Experimental efforts to grow rubber on a commercial scale were initiated as early as 1873 at the what?
A: Calcutta Botanical Gardens.
India today is the world's 3rd largest producer and 4th largest what?
A: Consumer.
In Singapore and Malaya, commercial production was heavily promoted by whom?
A: Sir Henry Nicholas Ridley, who served as the first Scientific Director of the Singapore Botanic Gardens from 1888 to
1911.
He distributed rubber seeds to many planters and developed the first technique for doing what?
A: Tapping trees for latex without causing serious harm to the tree.
Because of his fervent promotion of this crop, he is popularly remembered by what nickname?
A: The nickname "Mad Ridley".
Who developed vulcanization in 1839?
A: Charles Goodyear.
Before World War II significant uses included what?
A: Door and window profiles, hoses, belts, gaskets, matting, flooring and dampeners (antivibration mounts) for the automotive industry.
The use of rubber in “what”, consumed a significant amount of rubber?
A:
Car tires (initially solid rather than pneumatic)
Gloves (
medical, household and industrial) and
toy balloons were what?
A: Large consumers of rubber, although the type of rubber used is concentrated latex.
Rubber was commonly used to make what common items?
A: Rubber bands and pencil erasers.
Rubber produced as a fiber, sometimes called 'elastic', had significant value to what industry?
A: The textile industry because of its excellent elongation and recovery properties.
For these purposes, manufactured rubber fiber was made as either an extruded round fiber or what?
A: Rectangular fibers cut into strips from extruded film.
Because of its low dye acceptance, feel and appearance, the rubber fiber was what?

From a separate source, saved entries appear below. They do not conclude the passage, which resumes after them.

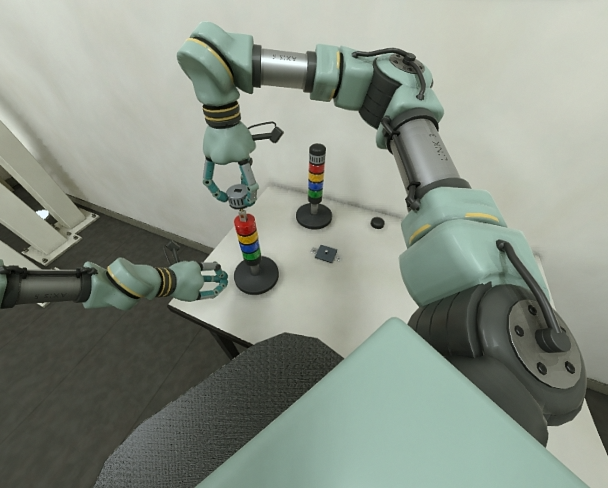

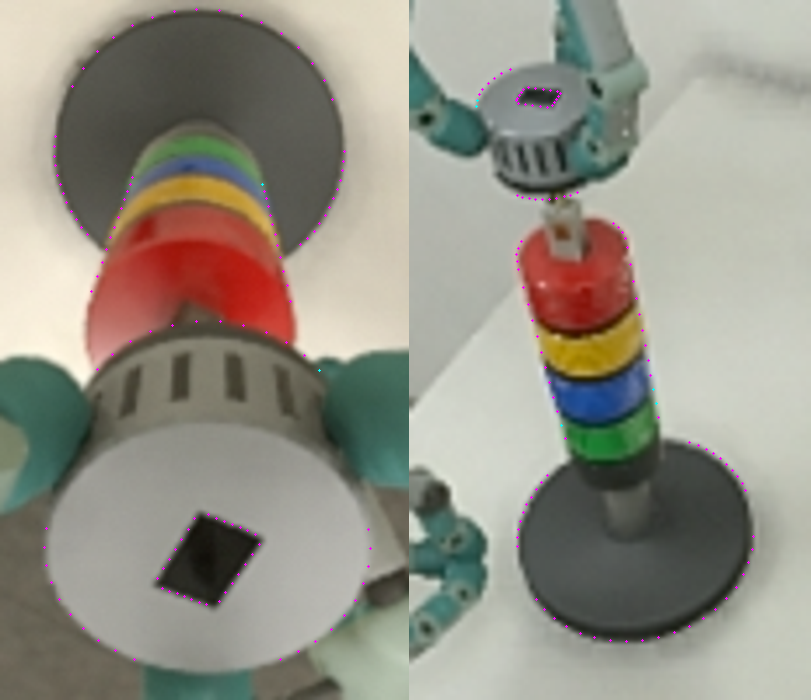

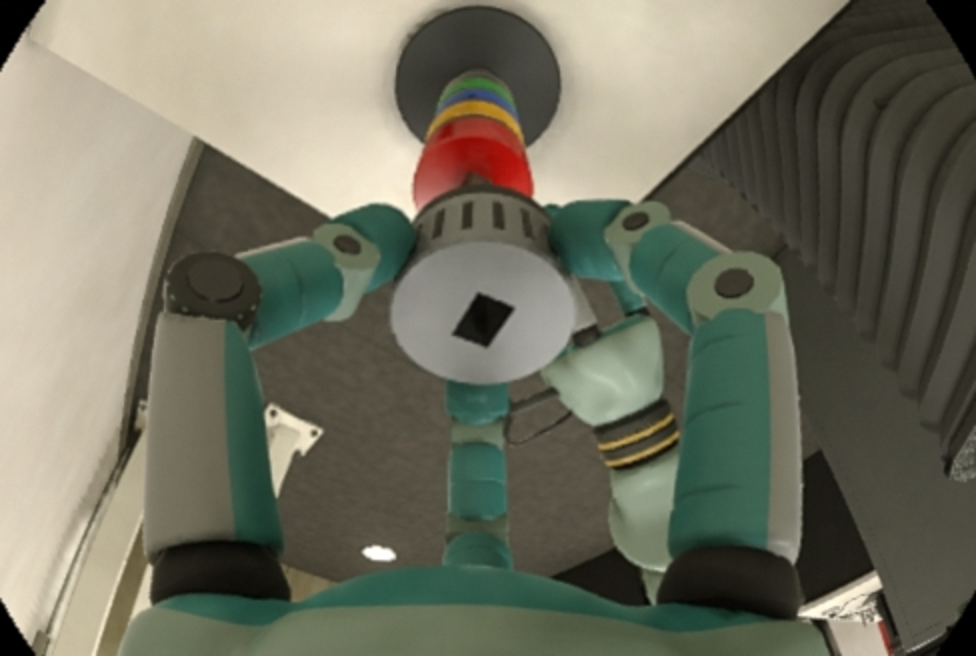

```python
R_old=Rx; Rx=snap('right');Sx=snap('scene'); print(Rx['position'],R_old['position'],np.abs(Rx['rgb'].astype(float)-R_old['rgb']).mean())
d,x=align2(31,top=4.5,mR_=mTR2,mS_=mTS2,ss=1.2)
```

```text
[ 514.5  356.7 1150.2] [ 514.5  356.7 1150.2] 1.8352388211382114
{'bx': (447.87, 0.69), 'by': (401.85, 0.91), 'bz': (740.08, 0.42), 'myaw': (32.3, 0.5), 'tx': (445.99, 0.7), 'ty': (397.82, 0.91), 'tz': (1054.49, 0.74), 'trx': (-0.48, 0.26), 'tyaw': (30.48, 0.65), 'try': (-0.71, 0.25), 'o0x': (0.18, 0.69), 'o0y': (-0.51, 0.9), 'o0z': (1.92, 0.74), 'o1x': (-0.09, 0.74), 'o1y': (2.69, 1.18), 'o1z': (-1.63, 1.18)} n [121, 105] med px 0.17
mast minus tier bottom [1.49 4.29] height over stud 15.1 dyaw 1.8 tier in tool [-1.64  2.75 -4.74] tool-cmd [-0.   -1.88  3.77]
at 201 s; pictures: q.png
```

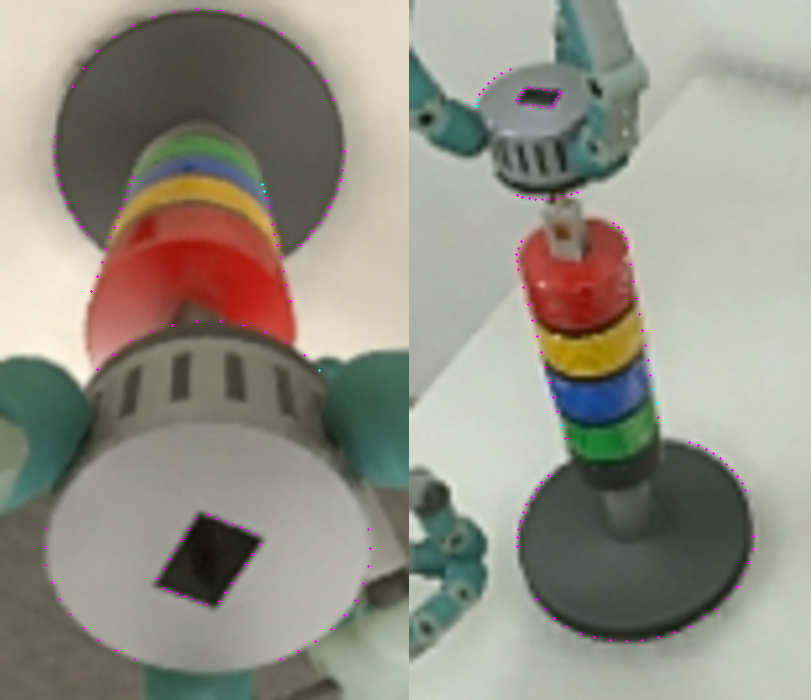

A: It was either covered by yarn of another fiber or directly woven with other yarns into the fabric.
Rubber yarns were used in what?
A: Foundation garments.
While rubber is still used in textile manufacturing, its low tenacity limits its use in what?
A: Lightweight garments because latex lacks resistance to oxidizing agents and is damaged by aging, sunlight, oil and perspiration.
Rubber begins to melt at approximately what temperature?
A: 180 °C (356 °F).
On a microscopic scale, relaxed rubber is a disorganized cluster of what?
A: Erratically changing wrinkled chains.
In stretched rubber, the chains are almost what?
A: Linear.
The restoring force is due to the preponderance of what?
A: Wrinkled conformations over more linear ones.
Raw rubber storage depots and rubber processing can produce malodor that is serious enough to become what?
A: A source of complaints and protest to those living in the vicinity.
Once the rubber is vulcanized, it is a what?
A: A thermoset.
The final properties of a rubber item depend not just on the polymer, but also on modifiers and fillers, such as what?
A: Carbon black, factice, whiting and others.